Senate Takes First Step to Declassify Report on CIA Interrogations
The next step: bringing the massive report to the public.
In a closed hearing Thursday, the Senate Intelligence Committee voted 11-3 to declassify portions of a CIA report detailing post-9/11interrogation tactics.
It now goes to the White House, which will hold final authority on declassifying more than 500 pages of a 6,200-page report, including an executive summary, findings and conclusions about an interrogation program involving more than 100 detainees.
"The purpose of this review was to uncover the facts behind this secret program, and the results were shocking," said Chairman Dianne Feinstein. "The report exposes brutality that stands in stark contrast to our values as a nation. It chronicles a stain on our history that must never again be allowed to happen."
Feinstein added that the report also details problems with the CIA's management of the program, which ran between 2001 and 2009, and its interaction with the executive branch and Congress about it.
President Obama has said he favors declassification. It's unclear how long it'll take, though, until the public gets to see the report. Feinstein said she hopes it will take as little as 30 days for the White House to release portions of it.

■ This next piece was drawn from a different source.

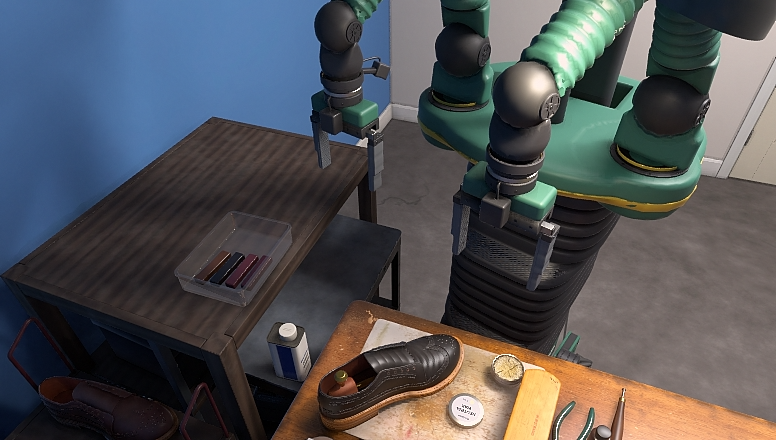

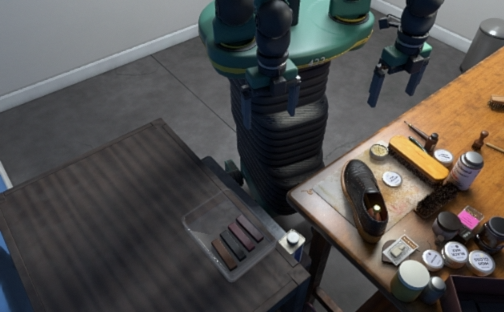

The contents of the report conclude that the CIA mislead the public on aspects of its interrogation program in the wake of 9/11, the Washington Post reported earlier this week, including "enhanced interrogation techniques."

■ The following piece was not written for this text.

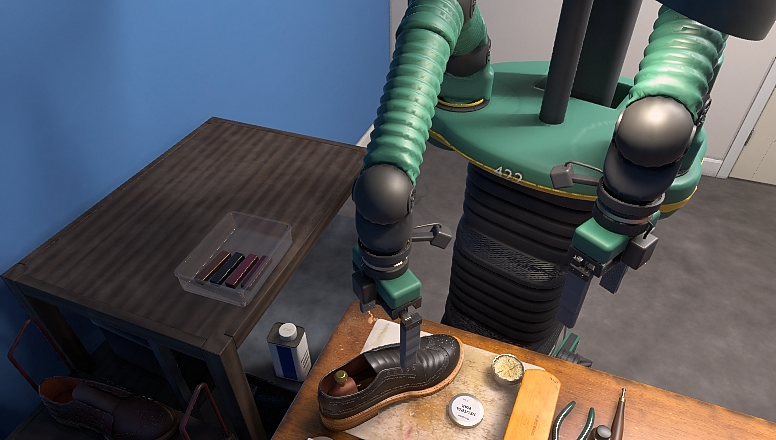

A number of Republicans had publicly stated previously that they didn't support the report's findings, and have expressed concerns that it was produced by Democratic staff and doesn't include interviews with CIA officials. "This report is totally biased," Sen. Tom Coburn, R-Okla., has said.
Nonetheless, all but three voted in favor of declassifying it.

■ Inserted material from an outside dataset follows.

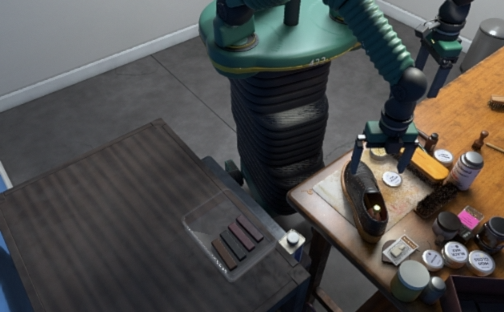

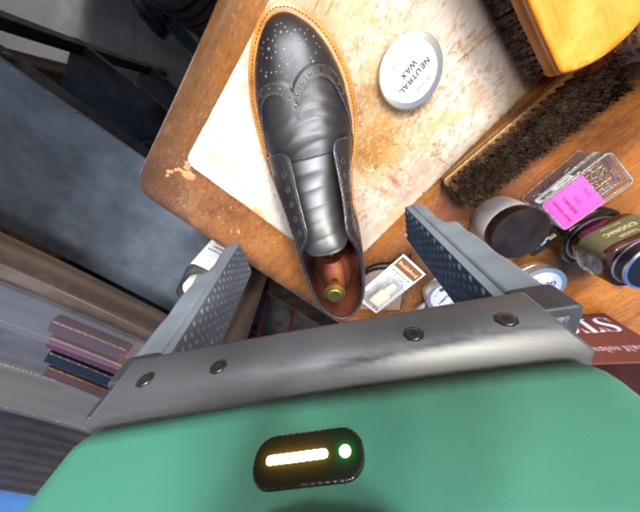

Ranking Member Saxby Chambliss voted to declassify portions of the report because "we need to get this behind us."
"This committee has got important work that needs to be done. I was never in favor of this report being done. I think it was a waste of time," Chambliss said. "We had already had a report done by the Armed Services Committee on this issue. This is a chapter in our past that should have already been closed. However the general public has the right to now know what was done and what's in the report."
Feinstein would not disclose how individual senators voted, but confirmed all three nos were Republicans. North Carolina Republican Sen. Richard Burr said he voted in favor of it "to give the American people the opportunity to make their own judgments," he said in a statement. "I am confident that they will agree that a 6,300 page report based on a cold document review, without a single interview rof Intelligence Community, Executive Branch, or contract personnel involved, cannot be an accurate representation of any program, let alone this one."
Republican Sen. Susan Collins voted in favor of the declassifying the report. Aside from her, Burr and Coburn, the other Republicans on the committee are Sens. Marco Rubio, Dan Coats, James Risch.
Some lawmakers are already calling for the declassification of the entire 6,200-page report, such as New Mexico Democrat Sen. Martin Heinrich.
"When people see the content, when it's declassified, I think people will be shocked at what's inside," Heinrich said of the executive summary.